04.30.2018
Media

Anonymous

I would like to tell my story. I am twenty five years old, and I’ve had two abortions within a year of each other. I was in love with a man who treated me terribly. He abandoned me time and time again when I needed him most. I was young and scared – my drinking and drug use was out of control. I was in the midst of a dark hole of depression. The pregnancy hormones hit me hard, I was feeling increasingly suicidal. Self-harming, starving myself, drinking myself into a sobbing mess.

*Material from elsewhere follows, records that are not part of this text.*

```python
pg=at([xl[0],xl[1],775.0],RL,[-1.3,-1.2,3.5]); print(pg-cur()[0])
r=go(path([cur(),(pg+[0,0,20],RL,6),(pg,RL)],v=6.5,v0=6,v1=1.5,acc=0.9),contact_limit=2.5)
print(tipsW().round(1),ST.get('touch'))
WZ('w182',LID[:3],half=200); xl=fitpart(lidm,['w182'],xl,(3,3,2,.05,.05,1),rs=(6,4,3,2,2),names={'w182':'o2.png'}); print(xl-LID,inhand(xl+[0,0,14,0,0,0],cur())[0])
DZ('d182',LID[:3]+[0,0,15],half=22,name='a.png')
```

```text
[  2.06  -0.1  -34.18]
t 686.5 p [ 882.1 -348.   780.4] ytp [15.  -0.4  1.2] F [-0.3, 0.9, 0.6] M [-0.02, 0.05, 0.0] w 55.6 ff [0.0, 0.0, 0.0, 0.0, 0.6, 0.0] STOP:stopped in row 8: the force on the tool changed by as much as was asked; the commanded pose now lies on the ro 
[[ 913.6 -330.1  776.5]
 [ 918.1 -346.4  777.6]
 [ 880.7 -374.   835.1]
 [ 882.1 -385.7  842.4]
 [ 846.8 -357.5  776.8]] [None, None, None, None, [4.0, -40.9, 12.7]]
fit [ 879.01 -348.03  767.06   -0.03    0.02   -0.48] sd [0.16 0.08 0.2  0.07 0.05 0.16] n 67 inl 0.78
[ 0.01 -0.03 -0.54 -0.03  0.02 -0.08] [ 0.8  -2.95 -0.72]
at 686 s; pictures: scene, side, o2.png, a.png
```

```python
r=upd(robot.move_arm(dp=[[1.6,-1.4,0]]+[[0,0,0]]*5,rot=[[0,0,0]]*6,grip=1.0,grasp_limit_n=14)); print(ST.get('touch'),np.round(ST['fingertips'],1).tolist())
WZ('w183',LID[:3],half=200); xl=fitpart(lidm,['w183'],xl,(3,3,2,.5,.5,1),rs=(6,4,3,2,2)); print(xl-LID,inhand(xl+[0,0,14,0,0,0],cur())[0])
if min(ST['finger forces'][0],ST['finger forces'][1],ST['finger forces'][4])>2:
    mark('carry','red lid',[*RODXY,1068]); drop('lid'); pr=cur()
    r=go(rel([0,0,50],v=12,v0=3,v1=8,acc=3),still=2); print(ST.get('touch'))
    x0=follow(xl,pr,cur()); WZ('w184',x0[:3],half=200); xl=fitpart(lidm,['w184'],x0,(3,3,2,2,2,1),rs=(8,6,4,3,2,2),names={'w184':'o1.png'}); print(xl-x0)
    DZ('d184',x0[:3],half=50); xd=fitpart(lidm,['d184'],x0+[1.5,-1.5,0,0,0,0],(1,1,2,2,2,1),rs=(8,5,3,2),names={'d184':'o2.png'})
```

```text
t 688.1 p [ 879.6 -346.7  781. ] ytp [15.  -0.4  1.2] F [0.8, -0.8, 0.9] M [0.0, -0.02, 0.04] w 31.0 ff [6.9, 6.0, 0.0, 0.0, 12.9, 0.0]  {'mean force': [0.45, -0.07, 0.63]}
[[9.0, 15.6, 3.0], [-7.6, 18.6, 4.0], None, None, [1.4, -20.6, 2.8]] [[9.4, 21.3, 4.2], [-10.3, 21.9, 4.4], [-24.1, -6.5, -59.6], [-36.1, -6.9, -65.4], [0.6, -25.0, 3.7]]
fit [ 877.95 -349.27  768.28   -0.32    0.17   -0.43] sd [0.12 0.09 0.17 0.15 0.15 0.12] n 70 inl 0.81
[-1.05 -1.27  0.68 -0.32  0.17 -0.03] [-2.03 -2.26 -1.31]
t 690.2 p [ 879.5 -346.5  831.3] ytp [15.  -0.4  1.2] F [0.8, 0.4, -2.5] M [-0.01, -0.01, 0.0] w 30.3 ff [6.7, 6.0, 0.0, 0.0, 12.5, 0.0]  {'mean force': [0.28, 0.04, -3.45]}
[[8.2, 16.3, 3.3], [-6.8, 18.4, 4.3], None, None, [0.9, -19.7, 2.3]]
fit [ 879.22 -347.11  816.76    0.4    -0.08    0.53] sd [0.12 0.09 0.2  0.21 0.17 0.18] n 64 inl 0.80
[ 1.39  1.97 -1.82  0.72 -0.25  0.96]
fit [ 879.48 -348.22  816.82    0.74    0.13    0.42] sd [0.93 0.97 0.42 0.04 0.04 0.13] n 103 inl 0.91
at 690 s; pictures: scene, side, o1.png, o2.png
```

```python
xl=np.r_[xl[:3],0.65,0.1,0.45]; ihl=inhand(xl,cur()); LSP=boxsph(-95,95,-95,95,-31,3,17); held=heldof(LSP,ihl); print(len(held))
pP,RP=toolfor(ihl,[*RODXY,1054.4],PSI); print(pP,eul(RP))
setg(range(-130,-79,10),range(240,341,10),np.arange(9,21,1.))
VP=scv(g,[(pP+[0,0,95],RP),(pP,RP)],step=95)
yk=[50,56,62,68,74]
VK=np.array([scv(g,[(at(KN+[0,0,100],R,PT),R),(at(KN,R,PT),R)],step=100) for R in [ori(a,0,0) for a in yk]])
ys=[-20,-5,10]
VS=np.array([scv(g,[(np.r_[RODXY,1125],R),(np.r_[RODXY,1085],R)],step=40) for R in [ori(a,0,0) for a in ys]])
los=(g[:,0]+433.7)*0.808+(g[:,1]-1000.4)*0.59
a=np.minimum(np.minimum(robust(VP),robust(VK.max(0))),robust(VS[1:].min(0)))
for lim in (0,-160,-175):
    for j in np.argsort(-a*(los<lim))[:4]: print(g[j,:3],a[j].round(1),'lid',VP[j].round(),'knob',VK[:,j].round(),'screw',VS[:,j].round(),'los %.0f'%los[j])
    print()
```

I was terrified. He wanted the baby. A small part of me wanted it too – a family, a little life to share with him. A child to give my love, my loneliness. But I knew I couldn’t do it. How could I bring a child into this world? I can’t take care of myself, let alone an infant – so helpless and small. We were both plagued by mental illness. It brought us together, made me feel connected to another person in a way that I had never felt before. He understood me, he calmed me. I needed him but he ignored me. How could I responsibly bring a child into this world with the knowledge that it could turn out like me? Like him? We had no money. Had jobs to pay the bills but no career, no motivation, and definitely no savings. As a woman, I couldn’t bear the thought of bringing a baby into the world; the possibility of a little girl. This awful, terrible world which had treated me so cruelly. The horrible assaults I have felt by the hands of too many men. Childhood trauma that still left me reeling well into adulthood.

People don’t understand – I didn’t have an abortion because I’m a whore, a drunk – no, I had it to save myself, to save the child from living a terrible life. If I had been forced to carry to term, there is no doubt in my mind that I would’ve killed myself. I made the right choice, I made the hard choice. It was a decision that broke my heart, but it’s a decision that I stand by.

I do not regret my choice. The child would not have benefited by being born, I would not have benefited by being forced into motherhood. One day I will have a child, a family, the thought fills me with a fierce instinctual love. My arms ache to hold this child, but I am not ready.